Sophie Anabelle Somé
Have you been experiencing difficulties thinking, concentrating, or making decisions? Have you perhaps been oversleeping since winter started? Have you accumulated a loss of interest or pleasure in the activities that you used to enjoy? These are common symptoms of the winter blues, also called seasonal affective disorder (SAD). During wintertime, you might feel like your energy levels are low because you are not getting enough sleep. Overeating is also a common response to the change of season. MacDonald’s chicken nuggets, the A&W Mama Burger, or that 12-inch steak and cheese Subway sandwich just look so mouth-watering.
Basically, winter blues are commonly known as a change in one’s mood when fall kicks in and the winter wind is whistling through the window cracks. Essentially, negative emotions and depressive feelings are amplified during winter when days are shorter and darker. As a college student, you might see very little sunlight throughout the day. This can have a toll on your mental health. Almost certainly, you’ve had that surprising moment when you go outside during winter and the sun is already gone.
Limited exposure to sunlight is believed to be the main cause of SAD because daylight regulates our internal clock. Circadian rhythms, our 24-hour internal cycles, are internal processes that carry important functions in our bodies, such as the sleep-wake cycle. Fundamentally, the brain sends signals to generate alertness that help us stay energetic throughout the day. At night the body initiates the production of melatonin, a hormone related to sleep. According to the Sleep Foundation, “our circadian rhythm aligns our sleep and wakefulness with day and night.” During winter, our bodies’ ideal cycle is disrupted. Consequently, when days are shorter and nights are longer, we produce more melatonin. This overproduction of melatonin incites us to sleep longer and can impair our abilities to carry out our day-to-day tasks. Since the sun sets earlier in the evening, we feel sleepy earlier at night. However, some experts believe that there is not enough evidence to support this claim. In fact, our limited ability to enjoy outdoor activities might influence our mood and result in symptoms related to seasonal affective disorder.

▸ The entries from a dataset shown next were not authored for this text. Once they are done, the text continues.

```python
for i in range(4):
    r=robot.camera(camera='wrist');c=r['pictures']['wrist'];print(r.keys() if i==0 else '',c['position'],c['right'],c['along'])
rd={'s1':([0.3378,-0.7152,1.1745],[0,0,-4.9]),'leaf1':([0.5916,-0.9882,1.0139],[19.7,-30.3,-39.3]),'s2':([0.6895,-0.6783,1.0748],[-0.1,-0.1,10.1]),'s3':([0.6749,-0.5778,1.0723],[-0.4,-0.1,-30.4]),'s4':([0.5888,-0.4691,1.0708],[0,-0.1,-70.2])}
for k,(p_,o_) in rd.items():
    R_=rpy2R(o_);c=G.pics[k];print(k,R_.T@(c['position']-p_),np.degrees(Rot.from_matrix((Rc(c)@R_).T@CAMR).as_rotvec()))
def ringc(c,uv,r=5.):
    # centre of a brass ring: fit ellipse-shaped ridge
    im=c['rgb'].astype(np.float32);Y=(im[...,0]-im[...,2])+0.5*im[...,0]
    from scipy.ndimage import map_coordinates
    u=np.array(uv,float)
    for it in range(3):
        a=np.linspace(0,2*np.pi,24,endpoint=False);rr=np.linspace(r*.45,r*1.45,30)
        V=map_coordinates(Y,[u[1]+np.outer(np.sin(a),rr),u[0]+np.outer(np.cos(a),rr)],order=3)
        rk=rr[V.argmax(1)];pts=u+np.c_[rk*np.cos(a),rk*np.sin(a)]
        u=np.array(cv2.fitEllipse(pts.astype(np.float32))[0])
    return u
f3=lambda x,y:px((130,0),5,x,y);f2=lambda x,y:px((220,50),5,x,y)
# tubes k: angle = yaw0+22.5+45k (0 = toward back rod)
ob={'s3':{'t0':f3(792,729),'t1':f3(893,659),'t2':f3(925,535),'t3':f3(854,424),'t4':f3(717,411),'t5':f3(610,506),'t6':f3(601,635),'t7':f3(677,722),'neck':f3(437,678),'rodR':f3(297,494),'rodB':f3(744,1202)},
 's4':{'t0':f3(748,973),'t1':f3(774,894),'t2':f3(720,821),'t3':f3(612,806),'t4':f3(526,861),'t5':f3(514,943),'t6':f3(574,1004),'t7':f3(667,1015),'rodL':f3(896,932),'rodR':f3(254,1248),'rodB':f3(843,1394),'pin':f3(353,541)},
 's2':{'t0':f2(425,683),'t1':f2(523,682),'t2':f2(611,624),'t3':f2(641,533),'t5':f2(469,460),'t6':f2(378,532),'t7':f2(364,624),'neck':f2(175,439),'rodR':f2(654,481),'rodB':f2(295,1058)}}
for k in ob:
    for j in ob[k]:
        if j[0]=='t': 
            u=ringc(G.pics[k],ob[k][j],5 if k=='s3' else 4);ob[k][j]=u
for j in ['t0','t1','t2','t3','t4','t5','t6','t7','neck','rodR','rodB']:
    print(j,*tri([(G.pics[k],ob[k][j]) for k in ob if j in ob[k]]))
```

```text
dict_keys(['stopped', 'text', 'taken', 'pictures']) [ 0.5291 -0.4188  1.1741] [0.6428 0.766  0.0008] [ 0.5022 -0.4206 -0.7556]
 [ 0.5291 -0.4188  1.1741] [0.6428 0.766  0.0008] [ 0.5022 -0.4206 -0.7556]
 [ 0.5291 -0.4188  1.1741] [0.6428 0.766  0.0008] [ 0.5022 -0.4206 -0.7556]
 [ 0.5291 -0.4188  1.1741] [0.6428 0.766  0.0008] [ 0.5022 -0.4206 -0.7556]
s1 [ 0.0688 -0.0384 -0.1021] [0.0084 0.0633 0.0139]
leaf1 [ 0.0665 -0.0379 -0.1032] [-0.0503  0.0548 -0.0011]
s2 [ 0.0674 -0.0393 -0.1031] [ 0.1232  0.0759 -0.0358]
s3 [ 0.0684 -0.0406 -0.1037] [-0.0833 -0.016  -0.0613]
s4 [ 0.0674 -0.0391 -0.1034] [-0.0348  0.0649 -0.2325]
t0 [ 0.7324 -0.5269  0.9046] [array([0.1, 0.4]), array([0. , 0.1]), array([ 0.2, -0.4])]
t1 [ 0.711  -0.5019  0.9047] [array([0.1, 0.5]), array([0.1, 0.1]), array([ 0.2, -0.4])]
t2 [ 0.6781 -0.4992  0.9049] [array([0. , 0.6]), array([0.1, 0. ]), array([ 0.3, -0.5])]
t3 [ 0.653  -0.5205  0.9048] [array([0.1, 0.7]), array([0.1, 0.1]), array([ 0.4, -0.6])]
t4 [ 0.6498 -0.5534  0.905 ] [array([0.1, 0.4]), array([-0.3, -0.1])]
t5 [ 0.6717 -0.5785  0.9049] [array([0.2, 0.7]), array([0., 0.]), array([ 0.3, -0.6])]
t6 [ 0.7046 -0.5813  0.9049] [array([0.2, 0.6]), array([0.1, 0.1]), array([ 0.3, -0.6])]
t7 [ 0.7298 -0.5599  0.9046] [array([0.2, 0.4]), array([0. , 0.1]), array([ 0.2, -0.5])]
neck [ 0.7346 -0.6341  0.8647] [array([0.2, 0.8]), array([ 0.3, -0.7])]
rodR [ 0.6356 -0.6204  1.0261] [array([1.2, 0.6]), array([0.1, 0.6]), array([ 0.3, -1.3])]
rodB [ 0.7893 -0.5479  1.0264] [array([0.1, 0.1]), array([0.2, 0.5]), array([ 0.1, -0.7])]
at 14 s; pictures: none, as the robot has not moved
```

According to the Canadian Psychological Association, approximately 15% of Canadians will report a mild case of SAD in their lifetime. Seasonal affective disorder makes up 10% of all reported cases of depression. Although it is a disorder that most people won’t encounter in their lifetime, limited sunlight exposure during winter has a global impact on nearly everyone’s internal clock. For many students here at the college, attending back-to-back classes literally means only being able to see sunlight through the windows. And let’s not begin to talk about the students who have classes on Dawson’s lowest floors.
When you google solutions to help cope with winter blues or SAD, the main options are light therapy. Essentially, with light therapy, you are scheduling moments of your day where you will expose yourself to a special type of light that can easily be found on Amazon, or you can simply plan to spend more time outdoors. But is it really that simple? While light therapy is a powerful tool that deserves consideration, tips such as maintaining a regular bedtime can help. Easier said than done, but worthwhile! Creating a balanced schedule can help you organize yourself and feel less overwhelmed. Reducing the stress of the semester can significantly help you feel better.
Finally, seasonal affective disorder is an important illness that deserves consideration and can greatly impact your life. This article is in no way trying to diagnose nor impose solutions for SAD, but only to inform you about the disease. If you suspect you may have it, seeking professional advice is highly recommended.